The Apple product narrative has been pretty darn consistent -- constant evolution through radical innovation. Apple is furiously evolving, and in ways that outsiders seldom anticipate. Consider this half-decade snapshot. As recently as January 8, 2007, Apple just made computers and iPods. But in the five years since then Apple has introduced the two most dominant high tech products in history. The company's pace of innovation is accelerating. The iPad, introduced just a little more than two years ago, is expected to grab 61 percent of worldwide tablet sales this year (126 million tablets are expected to be sold this year and 200 million in 2013) .How many other companies have dominated a brand new product category worth tens of billions a year in a scant two years?

Apple has succeeded by ruthlessly mapping out and designing genuinely new products and services for individuals.

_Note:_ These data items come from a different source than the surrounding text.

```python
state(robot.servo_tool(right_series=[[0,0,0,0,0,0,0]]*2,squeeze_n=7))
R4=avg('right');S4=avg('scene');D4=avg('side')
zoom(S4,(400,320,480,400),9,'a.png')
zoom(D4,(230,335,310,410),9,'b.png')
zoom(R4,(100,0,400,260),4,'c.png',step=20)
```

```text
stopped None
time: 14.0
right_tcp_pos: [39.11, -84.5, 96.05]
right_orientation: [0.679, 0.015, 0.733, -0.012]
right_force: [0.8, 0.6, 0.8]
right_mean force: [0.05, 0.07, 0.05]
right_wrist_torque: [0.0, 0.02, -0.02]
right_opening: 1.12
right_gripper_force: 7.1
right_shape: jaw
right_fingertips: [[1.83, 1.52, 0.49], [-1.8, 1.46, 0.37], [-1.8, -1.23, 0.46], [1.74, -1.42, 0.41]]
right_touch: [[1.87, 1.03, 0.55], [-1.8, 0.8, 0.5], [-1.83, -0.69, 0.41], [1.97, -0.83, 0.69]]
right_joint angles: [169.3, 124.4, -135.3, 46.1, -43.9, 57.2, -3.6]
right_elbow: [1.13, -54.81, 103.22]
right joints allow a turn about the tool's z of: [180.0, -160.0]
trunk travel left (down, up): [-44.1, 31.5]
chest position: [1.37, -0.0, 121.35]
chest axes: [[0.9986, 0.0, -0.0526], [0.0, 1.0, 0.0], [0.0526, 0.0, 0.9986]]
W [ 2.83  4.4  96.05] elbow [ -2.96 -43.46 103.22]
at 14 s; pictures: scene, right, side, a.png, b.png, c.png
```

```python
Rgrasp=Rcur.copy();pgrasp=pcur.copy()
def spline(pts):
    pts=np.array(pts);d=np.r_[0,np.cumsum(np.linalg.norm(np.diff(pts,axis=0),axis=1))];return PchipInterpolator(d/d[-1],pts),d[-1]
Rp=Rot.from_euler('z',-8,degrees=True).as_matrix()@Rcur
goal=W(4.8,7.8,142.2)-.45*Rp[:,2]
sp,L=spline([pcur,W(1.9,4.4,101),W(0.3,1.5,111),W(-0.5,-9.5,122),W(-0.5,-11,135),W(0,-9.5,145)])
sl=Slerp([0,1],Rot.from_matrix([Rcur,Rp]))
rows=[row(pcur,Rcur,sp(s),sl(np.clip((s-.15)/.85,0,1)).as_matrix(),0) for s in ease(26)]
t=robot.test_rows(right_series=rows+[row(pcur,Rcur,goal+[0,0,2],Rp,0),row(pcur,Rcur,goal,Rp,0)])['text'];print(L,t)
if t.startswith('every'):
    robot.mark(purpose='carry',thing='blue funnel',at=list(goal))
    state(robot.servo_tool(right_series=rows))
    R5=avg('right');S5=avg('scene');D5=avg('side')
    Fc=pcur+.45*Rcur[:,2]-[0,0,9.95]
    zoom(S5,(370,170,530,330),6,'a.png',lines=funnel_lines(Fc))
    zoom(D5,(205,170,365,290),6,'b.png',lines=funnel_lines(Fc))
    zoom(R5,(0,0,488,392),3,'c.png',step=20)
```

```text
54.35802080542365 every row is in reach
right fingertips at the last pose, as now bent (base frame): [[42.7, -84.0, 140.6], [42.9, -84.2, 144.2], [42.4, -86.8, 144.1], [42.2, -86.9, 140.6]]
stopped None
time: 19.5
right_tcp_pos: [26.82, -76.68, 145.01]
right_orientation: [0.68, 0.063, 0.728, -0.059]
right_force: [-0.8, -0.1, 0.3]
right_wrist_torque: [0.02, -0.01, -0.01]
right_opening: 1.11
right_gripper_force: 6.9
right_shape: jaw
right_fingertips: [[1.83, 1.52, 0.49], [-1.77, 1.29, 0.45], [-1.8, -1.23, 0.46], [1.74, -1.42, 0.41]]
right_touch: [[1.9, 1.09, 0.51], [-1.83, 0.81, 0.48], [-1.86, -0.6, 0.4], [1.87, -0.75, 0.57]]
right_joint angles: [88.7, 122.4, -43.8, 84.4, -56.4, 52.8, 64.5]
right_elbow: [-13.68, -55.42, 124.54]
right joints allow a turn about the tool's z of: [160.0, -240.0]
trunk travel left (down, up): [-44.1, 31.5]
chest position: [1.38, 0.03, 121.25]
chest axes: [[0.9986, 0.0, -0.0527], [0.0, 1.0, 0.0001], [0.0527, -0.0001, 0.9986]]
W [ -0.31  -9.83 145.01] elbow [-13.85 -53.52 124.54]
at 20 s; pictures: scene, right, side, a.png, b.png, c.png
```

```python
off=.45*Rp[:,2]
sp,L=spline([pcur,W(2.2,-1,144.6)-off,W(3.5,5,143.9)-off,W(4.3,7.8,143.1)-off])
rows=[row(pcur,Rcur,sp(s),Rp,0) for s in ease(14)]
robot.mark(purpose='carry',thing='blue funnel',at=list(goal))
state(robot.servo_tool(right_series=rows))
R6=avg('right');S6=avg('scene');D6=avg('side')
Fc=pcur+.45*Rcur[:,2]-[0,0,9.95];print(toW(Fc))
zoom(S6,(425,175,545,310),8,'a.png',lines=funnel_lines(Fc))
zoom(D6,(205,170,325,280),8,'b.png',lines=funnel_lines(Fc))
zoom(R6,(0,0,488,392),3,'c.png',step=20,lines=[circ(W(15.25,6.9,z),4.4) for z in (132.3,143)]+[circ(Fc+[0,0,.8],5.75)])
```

Meanwhile the imperial minded enterprises that ignored design and customers and slavishly catered to corporate mediocrity -- Think Rim and Nokia -- are fighting for their survival. Even Dell has become irrelevant, while the once mighty Hewlett Packard is rumored to be considering laying off 30,000 employees. What the Selling Apple Short narratives share in common is a lack of perspective. Yes, Apple's stock has slumped back from the 600's to the 500's, but at this writing, RIM was trading at a paltry $11 a share, Dell under $15, HP below $22, and Nokia barely breathing at $3. Apple's market capitalization is more than 11 times that of Hewlett Packard. It's also twice that of Microsoft and more than Poland.

But Apple's stock price this week or next year is not really the big story. This is a firm that has proven the tremendous value of design and innovation on a global scale. Yes it does have serious competitors in Samsung and Google. But what the Selling Apple Short narratives leave unsaid is that Apple was among the first to understand the following truth: What matters to most of us is our creativity and productivity, and frankly who wouldn't pay a little more to be smarter? Hundreds of millions of people are throwing off the traditional shackles of corporations, the traditional 9 to 6 workday, the stifling office, and the old limits of time and place. We're hurtling into an intensely mobile and visual world.

This is about far more than machines. We have a visceral desire to connect with other humans, movements, ideas and images. Argue all you want whether we are too consumed by our gadgets and screens but the impulse seems unstoppable. So far no other company on the planet approaches Apple's skill at crafting these portals to other worlds.

That's priceless.

Jonathan Littman is the founder of Snowball Narrative and co-author of The Art of Innovation and Ten Faces of Innovation.